La protagonista, traductora, divorciada, dos hijos, sufre un desamor. El hombre que ama le dice que quieren cosas diferentes: tener hijos, y no con ella. Pero como con todo conflicto existencial que se destapa afloran problemas más universales, se hunde en la angustia. La pregunta es: cómo salir. Respiración ovárica, cuyo subtítulo es “El fin de los intentos” —el fin como objetivo y el momento final en que uno tira la toalla—, es un diario esquemático de una mujer que, corroída por la angustia, la culpa y el tedio, recorre diferentes terapias alternativas y cursos para salvarse o, por lo menos, “encontrar alivio”. 

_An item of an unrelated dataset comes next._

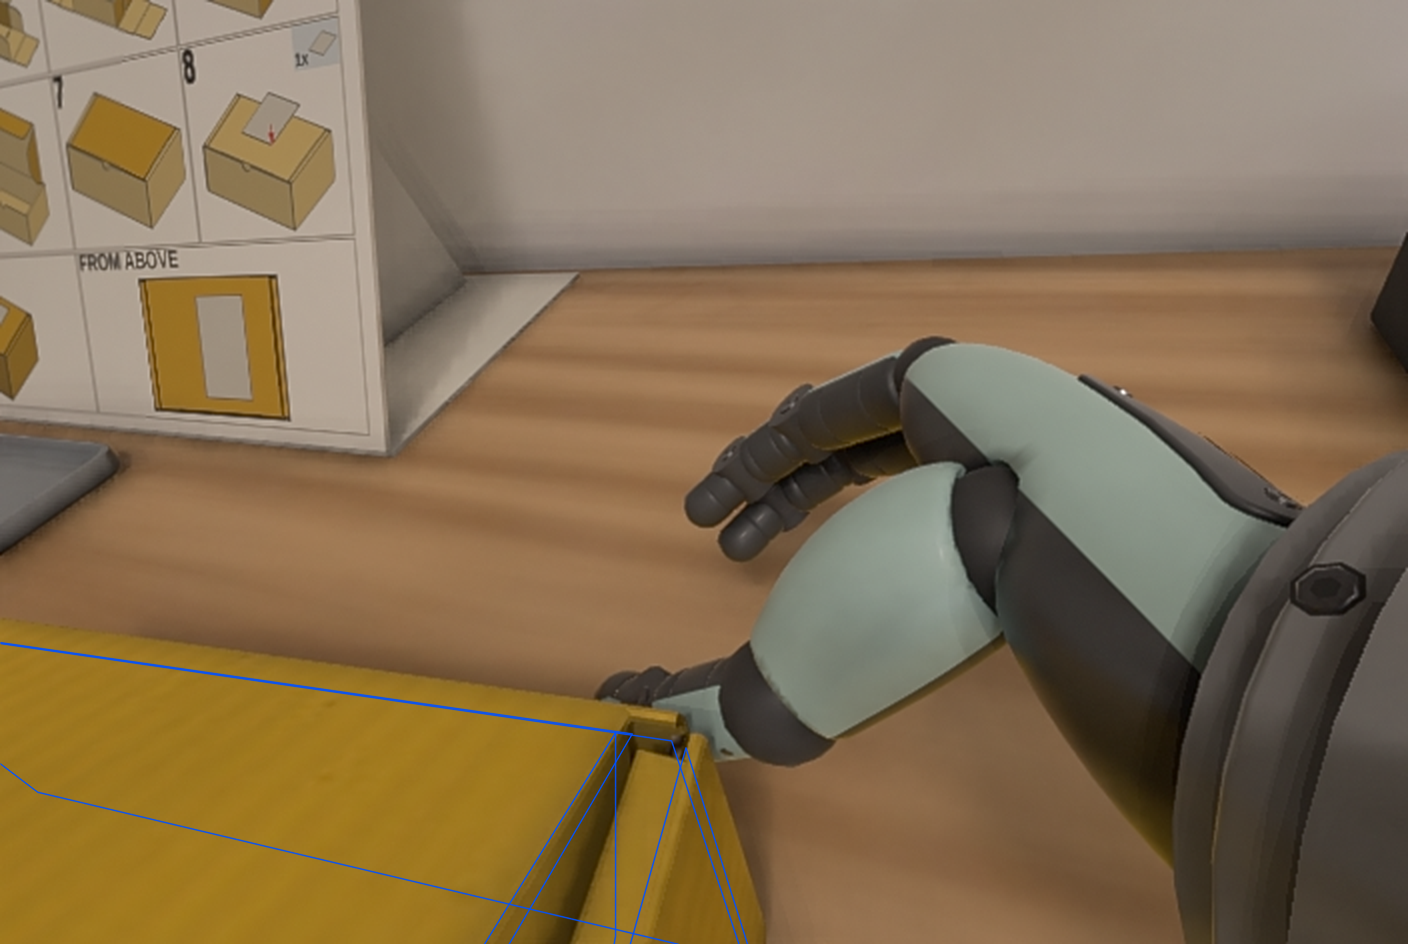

La novela comienza con un repentino intento de suicidio. “No, yo sólo quería dormir muchas horas, me pasé con la dosis porque no sabía cuántas pastillas me iban a hacer dormir todo el fin de semana, no me quería despertar por varias horas, quería dormir desde el viernes hasta el domingo, no quería ni tener hambre ni ganas de hacer pis, y tengo el sueño tan liviano que preferí asegurarme con más de una pastilla, fue eso. Ni pensé en lo que iba a pasar”, le cuenta a una psicóloga en la clínica donde está internada. ¿Qué pasó antes? Intentos: tarot, evangelismo, constelaciones familiares, astrología… Intentos: esperanza. 

“Nada me sacaba la tristeza, ni siquiera mis hijos. Especialmente cuando los miraba y sabía que les estaba dando una vida de mierda. ¿Qué tipo de vida pueden tener con una mamá deprimida?”, se lee en las primeras páginas.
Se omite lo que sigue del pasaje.